What the Dickens!? I couldn’t be happier

Blog entries are just like buses. There might be none for days, or even weeks, then two or more come along together. Look on this one as a bonus treat, or decide that you will not waste your life reading it. The choice is yours. Money for nothing or your blogs for free, as Mr Knopfler might have sung.

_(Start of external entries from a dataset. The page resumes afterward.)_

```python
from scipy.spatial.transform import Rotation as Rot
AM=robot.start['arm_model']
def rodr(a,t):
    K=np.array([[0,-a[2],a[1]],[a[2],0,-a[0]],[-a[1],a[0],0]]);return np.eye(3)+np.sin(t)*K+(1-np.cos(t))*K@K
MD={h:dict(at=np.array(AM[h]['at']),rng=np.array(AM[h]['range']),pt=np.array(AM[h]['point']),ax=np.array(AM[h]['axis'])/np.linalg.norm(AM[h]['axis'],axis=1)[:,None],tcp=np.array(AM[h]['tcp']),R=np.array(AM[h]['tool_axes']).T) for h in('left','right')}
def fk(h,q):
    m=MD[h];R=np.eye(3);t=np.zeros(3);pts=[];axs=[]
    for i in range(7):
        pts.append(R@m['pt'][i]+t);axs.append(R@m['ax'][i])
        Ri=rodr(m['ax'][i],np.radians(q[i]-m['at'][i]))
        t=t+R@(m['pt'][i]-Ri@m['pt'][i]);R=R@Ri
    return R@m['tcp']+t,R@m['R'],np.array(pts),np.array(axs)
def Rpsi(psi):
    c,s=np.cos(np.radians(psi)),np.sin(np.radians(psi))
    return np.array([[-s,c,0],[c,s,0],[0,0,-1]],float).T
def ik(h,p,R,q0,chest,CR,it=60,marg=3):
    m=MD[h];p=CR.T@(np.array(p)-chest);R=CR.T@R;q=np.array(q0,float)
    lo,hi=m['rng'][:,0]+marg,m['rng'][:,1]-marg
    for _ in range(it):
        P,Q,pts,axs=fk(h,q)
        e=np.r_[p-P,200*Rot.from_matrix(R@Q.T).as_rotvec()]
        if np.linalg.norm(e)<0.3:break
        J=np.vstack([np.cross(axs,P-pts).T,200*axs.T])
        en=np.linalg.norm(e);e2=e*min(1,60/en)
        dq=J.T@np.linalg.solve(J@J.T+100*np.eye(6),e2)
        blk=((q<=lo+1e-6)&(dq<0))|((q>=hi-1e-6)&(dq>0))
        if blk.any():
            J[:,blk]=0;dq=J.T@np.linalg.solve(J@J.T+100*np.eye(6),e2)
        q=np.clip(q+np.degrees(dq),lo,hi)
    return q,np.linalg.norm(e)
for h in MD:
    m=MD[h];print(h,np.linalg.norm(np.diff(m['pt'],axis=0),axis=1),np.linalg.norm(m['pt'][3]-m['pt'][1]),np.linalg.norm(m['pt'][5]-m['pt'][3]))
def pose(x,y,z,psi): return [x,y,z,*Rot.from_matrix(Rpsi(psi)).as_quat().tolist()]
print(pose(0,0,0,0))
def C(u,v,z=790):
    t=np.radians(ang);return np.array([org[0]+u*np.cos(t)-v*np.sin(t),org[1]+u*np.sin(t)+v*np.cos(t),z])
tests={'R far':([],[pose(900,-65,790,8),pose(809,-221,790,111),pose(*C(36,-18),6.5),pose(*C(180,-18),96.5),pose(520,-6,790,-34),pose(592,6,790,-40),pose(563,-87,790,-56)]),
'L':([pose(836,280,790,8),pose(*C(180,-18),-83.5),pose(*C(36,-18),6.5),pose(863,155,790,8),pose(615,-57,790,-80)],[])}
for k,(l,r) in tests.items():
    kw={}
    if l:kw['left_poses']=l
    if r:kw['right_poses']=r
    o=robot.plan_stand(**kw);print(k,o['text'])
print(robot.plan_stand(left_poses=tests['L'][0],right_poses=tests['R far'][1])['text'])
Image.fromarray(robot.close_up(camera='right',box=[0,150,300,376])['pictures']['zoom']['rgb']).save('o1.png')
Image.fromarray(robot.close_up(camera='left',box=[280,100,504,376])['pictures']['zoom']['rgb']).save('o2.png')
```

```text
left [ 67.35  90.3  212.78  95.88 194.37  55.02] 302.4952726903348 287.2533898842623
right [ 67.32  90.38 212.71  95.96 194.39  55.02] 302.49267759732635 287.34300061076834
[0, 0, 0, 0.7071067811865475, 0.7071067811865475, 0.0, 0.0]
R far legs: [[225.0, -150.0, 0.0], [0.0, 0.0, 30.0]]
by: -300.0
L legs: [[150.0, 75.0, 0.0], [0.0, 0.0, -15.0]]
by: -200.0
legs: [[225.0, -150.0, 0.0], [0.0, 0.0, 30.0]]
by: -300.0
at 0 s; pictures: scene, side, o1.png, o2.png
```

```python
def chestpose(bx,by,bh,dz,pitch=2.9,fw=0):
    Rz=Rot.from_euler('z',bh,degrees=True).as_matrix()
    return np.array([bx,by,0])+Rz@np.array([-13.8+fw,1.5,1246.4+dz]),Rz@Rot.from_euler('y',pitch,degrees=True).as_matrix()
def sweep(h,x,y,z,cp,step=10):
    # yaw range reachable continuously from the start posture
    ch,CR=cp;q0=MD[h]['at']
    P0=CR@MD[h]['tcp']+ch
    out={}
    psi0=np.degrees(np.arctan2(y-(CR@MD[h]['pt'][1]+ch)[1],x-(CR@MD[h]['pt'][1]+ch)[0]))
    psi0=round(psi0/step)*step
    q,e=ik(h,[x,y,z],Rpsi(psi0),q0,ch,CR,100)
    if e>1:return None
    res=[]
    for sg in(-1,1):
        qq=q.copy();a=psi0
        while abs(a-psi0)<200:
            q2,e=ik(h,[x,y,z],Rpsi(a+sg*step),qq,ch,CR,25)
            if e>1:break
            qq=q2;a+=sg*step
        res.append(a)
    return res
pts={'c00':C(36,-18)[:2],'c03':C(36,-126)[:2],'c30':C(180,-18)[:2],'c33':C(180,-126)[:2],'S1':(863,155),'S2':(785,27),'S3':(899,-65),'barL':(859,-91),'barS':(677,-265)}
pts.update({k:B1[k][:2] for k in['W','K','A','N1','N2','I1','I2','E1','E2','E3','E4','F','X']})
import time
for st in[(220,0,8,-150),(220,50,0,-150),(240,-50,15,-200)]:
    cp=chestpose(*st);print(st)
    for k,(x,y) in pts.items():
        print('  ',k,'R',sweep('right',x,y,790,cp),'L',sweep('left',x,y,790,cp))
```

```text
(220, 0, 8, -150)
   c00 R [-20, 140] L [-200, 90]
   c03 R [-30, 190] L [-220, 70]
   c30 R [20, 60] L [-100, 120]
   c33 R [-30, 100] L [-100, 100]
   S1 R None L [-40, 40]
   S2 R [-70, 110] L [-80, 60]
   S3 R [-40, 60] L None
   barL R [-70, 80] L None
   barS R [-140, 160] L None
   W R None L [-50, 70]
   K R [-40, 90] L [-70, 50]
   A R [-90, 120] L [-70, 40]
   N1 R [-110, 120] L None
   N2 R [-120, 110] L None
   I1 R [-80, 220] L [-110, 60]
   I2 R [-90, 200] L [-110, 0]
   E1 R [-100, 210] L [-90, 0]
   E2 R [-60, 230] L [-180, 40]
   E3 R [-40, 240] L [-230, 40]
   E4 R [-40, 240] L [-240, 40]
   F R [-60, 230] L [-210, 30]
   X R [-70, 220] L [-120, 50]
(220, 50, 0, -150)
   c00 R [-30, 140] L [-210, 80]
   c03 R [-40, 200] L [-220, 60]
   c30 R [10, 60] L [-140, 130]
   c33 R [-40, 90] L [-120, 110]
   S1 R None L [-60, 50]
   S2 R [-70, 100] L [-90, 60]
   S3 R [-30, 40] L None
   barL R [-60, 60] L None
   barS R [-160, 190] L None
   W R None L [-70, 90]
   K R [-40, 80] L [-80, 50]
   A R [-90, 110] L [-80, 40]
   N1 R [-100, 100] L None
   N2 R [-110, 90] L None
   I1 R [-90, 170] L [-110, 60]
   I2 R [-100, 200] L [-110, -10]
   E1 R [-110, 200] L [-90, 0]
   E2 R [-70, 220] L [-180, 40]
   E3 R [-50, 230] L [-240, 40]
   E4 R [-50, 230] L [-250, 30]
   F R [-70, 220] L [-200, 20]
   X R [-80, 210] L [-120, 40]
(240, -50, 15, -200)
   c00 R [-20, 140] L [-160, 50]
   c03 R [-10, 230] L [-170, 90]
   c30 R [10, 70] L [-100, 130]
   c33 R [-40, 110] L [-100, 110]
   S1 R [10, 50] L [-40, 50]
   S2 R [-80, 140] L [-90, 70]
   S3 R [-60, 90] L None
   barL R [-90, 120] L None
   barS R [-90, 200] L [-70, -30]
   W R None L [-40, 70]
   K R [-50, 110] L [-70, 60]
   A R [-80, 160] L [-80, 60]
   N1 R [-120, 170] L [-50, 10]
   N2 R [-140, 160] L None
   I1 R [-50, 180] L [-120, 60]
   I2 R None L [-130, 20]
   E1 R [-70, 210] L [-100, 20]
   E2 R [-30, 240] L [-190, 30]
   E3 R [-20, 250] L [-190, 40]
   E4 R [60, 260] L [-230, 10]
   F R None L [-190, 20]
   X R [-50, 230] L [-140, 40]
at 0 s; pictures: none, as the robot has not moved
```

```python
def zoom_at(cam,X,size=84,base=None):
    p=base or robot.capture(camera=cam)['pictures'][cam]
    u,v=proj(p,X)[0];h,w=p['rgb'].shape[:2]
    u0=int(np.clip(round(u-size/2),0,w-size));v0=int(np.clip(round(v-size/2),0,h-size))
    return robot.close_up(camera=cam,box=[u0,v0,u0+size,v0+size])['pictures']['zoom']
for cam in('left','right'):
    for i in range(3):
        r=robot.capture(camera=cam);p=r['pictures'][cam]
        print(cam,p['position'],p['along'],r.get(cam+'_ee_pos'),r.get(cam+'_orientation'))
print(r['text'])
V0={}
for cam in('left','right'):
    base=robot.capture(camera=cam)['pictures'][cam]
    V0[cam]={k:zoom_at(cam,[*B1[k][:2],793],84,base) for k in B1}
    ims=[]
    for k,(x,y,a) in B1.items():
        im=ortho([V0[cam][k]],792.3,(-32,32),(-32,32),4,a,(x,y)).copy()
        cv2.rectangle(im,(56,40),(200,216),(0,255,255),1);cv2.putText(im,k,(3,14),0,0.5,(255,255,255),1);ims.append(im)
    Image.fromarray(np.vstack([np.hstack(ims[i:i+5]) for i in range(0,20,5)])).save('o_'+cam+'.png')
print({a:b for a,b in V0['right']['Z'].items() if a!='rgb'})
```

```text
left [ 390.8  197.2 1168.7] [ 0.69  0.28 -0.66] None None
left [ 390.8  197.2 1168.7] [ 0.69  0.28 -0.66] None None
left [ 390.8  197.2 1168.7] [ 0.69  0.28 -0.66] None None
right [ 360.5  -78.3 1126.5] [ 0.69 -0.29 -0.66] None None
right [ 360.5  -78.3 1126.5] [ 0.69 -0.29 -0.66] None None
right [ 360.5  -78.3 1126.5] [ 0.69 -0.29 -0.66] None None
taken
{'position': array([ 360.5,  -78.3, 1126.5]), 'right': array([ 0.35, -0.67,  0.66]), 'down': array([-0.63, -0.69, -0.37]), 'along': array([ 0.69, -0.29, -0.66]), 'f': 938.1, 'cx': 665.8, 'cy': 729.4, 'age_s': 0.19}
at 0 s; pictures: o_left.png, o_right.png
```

Phone and internet went down early this morning just as I was speaking to my mother to see if my sister, (who arrived at Heathrow from Canada yesterday and due to the snow was unable to fly up to Inverness and had to stay in a hotel overnight) had managed to get a flight north this morning. So now I still don’t know.
Anyway it was time to walk into town to meet with my French language teaching establishment. I walked passed it in the street as it looks like another abandoned medieval building. A grubby notice in the grubby window had the word “Formation” on it. I crossed the building threshold and into the huge, dim corridor. On the wall on my right was a white buzzer above which was the faded name of the teacher. Press and enter the first door on your right.
I pressed. Don’t you just hate it when you press a doorbell and hear nothing? There are old stone steps leading up to a very ill-fitting and old plank door., from behind which light leaks out everywhere.
I open the door and see a smallish room with a long table running up the centre of the room at which about 16 teenagers are sitting, books open and notepads akimbo, writing notes. There is also a smaller table at which an older lady and a teenager are sitting.
Imagine a room in Dicken’s time, and you would be right. The lady speaks to me, then a man comes into my vision from my right.
I tell him my name. Ah yes he remembers. There is then an altercation between the man and the lady, did she not know that I was coming he says.
This is France. They have not received any paperwork. The lady gets up off her chair and I have to sit facing the girl, who seems to me writing notes from a book about French history.
They begin phoning to find out why no paperwork has arrived. The lady gives me a very old, rebound French grammar textbook. I have to read the page, then do the exercises. My first task is to count the words in the sentence. My next tasks involve counting the number of syllables in various words etc. I now know that if a word has e.g. two “f”s in it, and it is too long to fit all of the word on one line, you split the word with a hyphen between the fs, putting the latter half of the word on the next line. No really I am very happy.
It seems that I cannot start a course with them due to the missing paperwork. The Instep lady cannot sanction a language course, it has to be the first ANPE person who saw me. (One stop shop my arse!!!).
Who had I seen first? This is France so I have a sheaf of papers with me just in case.
This person is phoned and I have to go and see her at 13.40 today. Do I have a letter of motivation? He asks rhetorically. He then dictates a letter of motivation which states that I wish to have French language lessons to help me in my mobilisation towards work. Such letters are handwritten, which is just as well. They have light, a microwave, a fax phone and maybe a computer but I didn’t see it. There is heat though which is a good thing.
Next they want to see a copy of my CV and I need to write down my name, contact details. Date of birth.
I cannot be taught today because there is no paperwork. Taught!! I did not see any taughting going on the whole time I was there. Once the paperwork comes, probably tomorrow, he will contact me to arrange when I can start. The learning facility (ahem!) is open every day from Tuesday to Friday. I think they said from 9am to 5pm. Would I be coming in the morning or the afternoon? I said that it was all the same to me. They thought that as afternoons were not as busy, that would be my best time.
If this is the French educational style I am so happy. I really couldn’t be happier.. Who wants to build up aural comprehension skills, modern vocabulary, engage in debate when you have an ancient grammar book and two of Dickens’s finest teachers. Shock and awe is what I want. “P-Please Sir. C-Can I have some more Sir?”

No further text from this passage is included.